Haverá pessoas excelentes no PCP, tal como há nas Testemunhas de Jeová – sendo que se trocássemos algumas de uma organização para a outra ninguém daria por isso, nem nós nem elas. Pessoas que estão convencidíssimas de terem as melhores, ou as únicas, soluções para alcançar o fim da pobreza, a paz entre as nações, a felicidade universal. Pessoas que abdicaram de procurar outras ideias porque aquelas a que chegaram chegam e sobram para o gasto. Que fazer com estes fanáticos? Isto: pedir-lhes para explicarem o que está a faltar para que a sua boa nova chegue aos explorados e famintos com número de eleitor. Será que o Avante é boicotado nalgumas regiões do País? Estão com problemas em manter o website do partido actualizado? Querem ter mais espaço na via pública para colarem cartazes? O que estará a impedir que os milhões de vítimas do grande capital abracem a ditadura do proletariado quando o PCP só precisa de mais umas centenas de milhares de votos para expulsar o imperialismo e criar o homem novo?

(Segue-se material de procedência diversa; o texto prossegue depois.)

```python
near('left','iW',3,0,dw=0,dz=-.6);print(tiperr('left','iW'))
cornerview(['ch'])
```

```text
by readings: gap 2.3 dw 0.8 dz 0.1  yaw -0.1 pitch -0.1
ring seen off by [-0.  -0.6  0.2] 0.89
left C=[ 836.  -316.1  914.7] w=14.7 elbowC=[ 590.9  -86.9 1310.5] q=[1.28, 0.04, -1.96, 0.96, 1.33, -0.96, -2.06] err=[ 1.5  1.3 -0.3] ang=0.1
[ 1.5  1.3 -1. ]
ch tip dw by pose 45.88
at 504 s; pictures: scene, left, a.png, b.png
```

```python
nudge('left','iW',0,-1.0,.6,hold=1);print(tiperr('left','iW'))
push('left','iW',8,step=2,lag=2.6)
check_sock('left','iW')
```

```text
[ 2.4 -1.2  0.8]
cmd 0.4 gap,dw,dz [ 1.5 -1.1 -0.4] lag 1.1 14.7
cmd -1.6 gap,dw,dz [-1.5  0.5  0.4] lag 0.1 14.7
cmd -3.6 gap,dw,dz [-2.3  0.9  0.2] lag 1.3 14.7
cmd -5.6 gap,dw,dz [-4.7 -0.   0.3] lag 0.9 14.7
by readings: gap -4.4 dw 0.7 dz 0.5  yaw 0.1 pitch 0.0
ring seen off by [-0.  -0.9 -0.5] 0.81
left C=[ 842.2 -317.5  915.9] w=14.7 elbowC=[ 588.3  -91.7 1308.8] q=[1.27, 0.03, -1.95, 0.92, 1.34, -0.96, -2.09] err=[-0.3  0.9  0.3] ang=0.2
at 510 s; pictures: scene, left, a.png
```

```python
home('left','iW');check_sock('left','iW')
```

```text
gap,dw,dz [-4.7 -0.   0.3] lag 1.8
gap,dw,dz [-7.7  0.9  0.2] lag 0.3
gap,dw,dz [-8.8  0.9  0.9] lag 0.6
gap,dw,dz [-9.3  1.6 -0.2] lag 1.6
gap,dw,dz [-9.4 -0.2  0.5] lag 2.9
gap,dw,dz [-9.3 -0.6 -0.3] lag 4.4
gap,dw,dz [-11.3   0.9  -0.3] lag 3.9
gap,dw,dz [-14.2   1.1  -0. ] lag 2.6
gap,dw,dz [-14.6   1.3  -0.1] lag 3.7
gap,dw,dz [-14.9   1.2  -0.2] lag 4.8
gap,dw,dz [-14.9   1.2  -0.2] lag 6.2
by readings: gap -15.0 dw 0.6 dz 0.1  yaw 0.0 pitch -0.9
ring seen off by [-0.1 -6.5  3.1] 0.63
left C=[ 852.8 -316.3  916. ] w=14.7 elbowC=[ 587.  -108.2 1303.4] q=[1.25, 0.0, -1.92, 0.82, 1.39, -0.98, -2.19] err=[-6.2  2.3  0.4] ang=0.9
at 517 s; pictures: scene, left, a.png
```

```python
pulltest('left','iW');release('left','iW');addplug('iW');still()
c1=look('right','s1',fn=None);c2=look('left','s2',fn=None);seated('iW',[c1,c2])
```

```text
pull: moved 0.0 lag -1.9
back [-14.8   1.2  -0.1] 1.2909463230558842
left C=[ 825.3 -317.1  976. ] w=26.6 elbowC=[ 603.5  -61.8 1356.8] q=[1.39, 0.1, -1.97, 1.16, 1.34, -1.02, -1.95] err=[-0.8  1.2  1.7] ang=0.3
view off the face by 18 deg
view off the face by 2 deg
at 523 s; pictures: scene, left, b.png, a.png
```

O PCP, e o BE não será muito diferente, é hoje uma proposta de fuga mundi para extremos da vivência política, aqueles que estão a desabrochar e aqueles que secaram. Por isso não estranha que atraia por igual super-cagões armados em eruditos e taralhoucos para quem partir montras e agredir polícias é preferível a ter de estudar Marx.

26 thoughts on “Que vos falta? Querem vir cá a casa?”

  1. Excelente texto, Valupi.
    Os “explorados e famintos” do Norte nunca votaram no PCP, talvez por influência da seita rival, mais antiga e bem implantada – a igreja católica (uma seita, mesmo assim, um pouco menos fechada). Os do Sul, da zona de Lisboa, neste momento também não, até porque nem sabem bem o que é o comunismo. Querem é ser ricos, como toda a gente e não vêem interesse nenhum em pôr em comum a riqueza produzida (esqueçamos o que isso deu). No Alentejo, não sei se ainda haverá explorados e famintos. Há seguramente quem vote no PCP por tradição, por simbolismo ou por cultura da singularidade regional.
    A avaliar pelas listas de candidatos a deputados do PCP, uma grande parte dos votantes neste partido serão professores ou funcionários públicos interessados em manter os privilégios e adaptarem-se o menos possível a uma nova realidade mais exigente.
    Concordo contigo: o espírito da “tribo” PCP é o de um bando de lunáticos que se aproveita da democracia, ao mesmo tempo agitadores saudosistas da “luta de classes” e de grandes conflitos sociais que já não se resolvem com a revolução de operários e camponeses. Para eles, quanto pior, melhor, mas com a nuance que também referes: quanto pior para o PS, claro. O curioso é que isso não lhes dá um único voto a mais.

  2. “O PCP votou a favor da entrada do FMI quando chumbou o PEC, assim provocando a queda do Governo – será que Jerónimo já foi informado disso?”

    Exacto… rigoroso….”objectivamente” assim como a própria cartilha de Jeronimo ensina, quando este o quer, e com este ultimotermo…

    abraço

  3. “Haverá pessoas excelentes no PCP, tal como há nas Testemunhas de Jeová – sendo que se trocássemos algumas de uma organização para a outra ninguém daria por isso, nem nós nem elas..”

    maravilha… abraço

  4. Andei por aquelas paragens quando jovem, quando não podia deixar de admirar e estar grato a tantos como aqueles que falam no documentário 48 que está a passar nos cinemas! Hoje quando os ouço falar, aos de hoje, não sei se me ria, se chore, mas o que me vem é uma raiva… e penso que, objectivamente, (há sempre coisas e palavras que nos ficam!) com o seu sectarismo cego, alheio ao mundo em que vivem estão a desonrar e a tornar inútil o sacrifício dos que os antecederam.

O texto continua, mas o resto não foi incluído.